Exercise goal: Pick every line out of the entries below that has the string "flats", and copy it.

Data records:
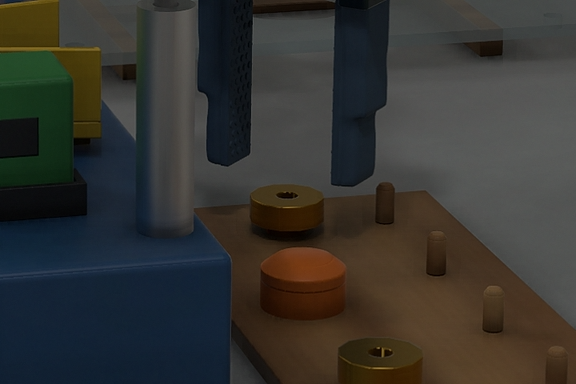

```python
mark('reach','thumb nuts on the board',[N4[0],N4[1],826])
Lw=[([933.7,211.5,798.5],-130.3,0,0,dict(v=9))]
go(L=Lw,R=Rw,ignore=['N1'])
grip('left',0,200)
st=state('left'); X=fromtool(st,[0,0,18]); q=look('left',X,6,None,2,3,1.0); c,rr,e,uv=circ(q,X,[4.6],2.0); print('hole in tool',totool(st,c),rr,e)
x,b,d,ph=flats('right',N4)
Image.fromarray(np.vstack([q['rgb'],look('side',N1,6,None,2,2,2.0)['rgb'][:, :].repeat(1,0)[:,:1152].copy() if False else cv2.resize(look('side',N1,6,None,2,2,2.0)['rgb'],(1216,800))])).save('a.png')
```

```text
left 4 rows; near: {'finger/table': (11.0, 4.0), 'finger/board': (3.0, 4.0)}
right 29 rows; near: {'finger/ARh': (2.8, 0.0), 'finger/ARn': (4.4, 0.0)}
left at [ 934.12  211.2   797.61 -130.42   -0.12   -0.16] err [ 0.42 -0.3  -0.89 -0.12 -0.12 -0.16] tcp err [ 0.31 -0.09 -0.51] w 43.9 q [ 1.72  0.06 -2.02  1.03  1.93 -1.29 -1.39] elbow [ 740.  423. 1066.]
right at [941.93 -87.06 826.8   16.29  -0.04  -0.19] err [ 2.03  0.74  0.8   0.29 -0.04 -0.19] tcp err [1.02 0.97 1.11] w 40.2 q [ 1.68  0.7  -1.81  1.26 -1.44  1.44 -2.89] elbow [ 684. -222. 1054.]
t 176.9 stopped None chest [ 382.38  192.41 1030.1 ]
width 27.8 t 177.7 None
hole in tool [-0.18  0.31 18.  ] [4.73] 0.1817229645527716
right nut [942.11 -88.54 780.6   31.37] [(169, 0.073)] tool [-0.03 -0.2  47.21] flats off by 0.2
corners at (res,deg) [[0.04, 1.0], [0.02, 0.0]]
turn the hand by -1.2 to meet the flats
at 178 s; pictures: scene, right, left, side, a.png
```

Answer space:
x,b,d,ph=flats('right',N4)
right nut [942.11 -88.54 780.6   31.37] [(169, 0.073)] tool [-0.03 -0.2  47.21] flats off by 0.2
turn the hand by -1.2 to meet the flats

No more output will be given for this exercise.